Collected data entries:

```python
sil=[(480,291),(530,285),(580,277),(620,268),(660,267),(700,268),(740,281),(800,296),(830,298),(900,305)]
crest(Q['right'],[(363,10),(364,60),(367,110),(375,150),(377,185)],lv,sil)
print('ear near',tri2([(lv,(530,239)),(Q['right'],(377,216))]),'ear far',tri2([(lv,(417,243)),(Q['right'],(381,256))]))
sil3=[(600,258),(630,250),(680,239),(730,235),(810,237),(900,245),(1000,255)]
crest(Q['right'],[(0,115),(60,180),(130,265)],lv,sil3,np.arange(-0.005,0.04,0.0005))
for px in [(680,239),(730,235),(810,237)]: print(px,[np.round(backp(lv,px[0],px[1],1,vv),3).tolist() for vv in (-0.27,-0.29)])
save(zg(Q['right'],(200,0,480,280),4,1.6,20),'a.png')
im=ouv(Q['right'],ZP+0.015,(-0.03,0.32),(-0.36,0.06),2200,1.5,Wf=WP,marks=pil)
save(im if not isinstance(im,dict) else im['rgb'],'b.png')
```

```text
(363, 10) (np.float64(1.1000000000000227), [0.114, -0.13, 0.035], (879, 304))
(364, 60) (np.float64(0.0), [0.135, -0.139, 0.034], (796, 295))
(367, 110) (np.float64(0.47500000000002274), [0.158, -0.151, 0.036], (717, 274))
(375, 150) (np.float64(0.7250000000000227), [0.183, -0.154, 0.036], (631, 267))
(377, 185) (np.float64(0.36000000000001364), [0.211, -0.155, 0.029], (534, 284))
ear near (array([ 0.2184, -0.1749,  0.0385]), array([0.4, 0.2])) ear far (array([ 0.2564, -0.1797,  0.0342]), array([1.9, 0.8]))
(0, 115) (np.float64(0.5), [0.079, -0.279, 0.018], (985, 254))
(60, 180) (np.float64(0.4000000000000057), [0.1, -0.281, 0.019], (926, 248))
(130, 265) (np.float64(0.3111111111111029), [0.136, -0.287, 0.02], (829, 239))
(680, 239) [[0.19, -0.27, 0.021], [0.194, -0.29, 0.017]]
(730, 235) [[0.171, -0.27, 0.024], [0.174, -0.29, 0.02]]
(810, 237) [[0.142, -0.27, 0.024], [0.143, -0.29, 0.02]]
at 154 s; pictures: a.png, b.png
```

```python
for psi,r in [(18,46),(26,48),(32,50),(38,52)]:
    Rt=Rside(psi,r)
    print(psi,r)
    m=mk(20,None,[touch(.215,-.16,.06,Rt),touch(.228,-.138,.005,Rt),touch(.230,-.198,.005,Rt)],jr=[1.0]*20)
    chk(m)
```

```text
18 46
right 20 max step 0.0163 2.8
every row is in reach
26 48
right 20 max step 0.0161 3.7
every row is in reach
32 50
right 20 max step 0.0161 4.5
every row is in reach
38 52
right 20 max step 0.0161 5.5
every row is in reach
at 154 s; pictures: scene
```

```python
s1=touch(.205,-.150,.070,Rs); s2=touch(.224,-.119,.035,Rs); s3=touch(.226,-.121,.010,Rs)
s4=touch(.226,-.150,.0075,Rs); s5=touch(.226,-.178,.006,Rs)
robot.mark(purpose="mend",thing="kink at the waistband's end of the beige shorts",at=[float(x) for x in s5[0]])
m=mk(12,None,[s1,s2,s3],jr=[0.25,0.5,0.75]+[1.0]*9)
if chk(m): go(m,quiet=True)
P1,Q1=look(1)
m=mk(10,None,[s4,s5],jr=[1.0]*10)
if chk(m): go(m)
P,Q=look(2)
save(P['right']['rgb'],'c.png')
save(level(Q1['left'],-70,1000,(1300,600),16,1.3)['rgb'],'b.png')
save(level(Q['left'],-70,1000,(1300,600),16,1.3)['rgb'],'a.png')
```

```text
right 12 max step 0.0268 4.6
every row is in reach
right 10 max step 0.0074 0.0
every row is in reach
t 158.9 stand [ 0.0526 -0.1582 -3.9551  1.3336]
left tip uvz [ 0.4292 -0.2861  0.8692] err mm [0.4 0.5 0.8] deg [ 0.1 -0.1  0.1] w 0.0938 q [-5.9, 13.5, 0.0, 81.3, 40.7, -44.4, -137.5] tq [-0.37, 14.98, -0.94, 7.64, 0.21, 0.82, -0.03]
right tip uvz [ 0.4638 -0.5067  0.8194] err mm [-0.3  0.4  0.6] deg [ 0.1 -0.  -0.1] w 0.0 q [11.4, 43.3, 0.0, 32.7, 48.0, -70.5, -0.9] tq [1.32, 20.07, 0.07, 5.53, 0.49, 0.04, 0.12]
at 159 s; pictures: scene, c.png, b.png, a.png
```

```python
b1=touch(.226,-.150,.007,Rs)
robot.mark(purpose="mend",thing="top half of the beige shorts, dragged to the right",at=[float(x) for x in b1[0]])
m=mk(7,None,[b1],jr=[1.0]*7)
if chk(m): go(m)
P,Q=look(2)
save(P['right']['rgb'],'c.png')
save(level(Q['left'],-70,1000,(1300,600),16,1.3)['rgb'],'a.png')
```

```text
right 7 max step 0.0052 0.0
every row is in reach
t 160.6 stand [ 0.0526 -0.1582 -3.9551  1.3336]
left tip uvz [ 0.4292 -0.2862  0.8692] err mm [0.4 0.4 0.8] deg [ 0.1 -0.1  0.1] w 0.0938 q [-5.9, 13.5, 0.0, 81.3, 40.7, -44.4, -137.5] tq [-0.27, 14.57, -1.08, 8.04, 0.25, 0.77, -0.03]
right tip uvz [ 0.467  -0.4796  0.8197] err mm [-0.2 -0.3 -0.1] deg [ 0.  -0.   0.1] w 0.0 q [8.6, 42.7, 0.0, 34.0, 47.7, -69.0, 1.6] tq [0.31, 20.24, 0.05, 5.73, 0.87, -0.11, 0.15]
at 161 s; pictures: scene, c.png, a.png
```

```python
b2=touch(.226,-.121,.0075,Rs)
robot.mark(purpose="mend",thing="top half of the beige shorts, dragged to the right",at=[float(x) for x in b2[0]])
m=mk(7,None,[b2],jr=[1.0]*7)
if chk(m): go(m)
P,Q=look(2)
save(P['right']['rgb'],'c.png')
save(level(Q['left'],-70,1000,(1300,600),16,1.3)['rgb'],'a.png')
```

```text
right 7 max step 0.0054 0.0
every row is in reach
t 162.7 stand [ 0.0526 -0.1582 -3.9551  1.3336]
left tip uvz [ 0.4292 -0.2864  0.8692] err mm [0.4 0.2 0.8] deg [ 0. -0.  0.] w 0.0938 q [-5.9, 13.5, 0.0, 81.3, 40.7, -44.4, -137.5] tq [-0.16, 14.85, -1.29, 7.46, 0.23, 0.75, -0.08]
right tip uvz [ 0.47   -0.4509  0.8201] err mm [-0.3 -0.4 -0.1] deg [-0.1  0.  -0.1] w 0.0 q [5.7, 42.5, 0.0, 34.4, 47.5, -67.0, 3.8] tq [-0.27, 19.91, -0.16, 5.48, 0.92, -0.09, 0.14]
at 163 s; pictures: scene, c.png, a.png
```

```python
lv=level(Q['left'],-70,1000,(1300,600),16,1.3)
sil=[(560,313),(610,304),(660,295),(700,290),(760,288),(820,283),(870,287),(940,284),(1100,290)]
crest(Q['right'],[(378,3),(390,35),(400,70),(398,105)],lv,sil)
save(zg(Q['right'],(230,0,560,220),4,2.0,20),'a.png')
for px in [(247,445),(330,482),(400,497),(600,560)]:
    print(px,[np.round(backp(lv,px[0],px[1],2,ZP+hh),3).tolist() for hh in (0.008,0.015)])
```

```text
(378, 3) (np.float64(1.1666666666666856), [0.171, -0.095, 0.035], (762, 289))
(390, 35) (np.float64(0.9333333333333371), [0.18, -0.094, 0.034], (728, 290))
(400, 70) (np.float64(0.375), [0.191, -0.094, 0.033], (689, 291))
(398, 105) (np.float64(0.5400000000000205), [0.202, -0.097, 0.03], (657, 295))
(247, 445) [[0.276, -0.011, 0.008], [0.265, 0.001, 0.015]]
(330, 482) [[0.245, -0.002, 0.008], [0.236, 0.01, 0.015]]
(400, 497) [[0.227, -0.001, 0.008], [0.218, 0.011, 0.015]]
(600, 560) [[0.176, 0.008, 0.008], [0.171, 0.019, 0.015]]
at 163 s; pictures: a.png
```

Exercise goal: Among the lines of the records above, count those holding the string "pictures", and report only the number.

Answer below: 6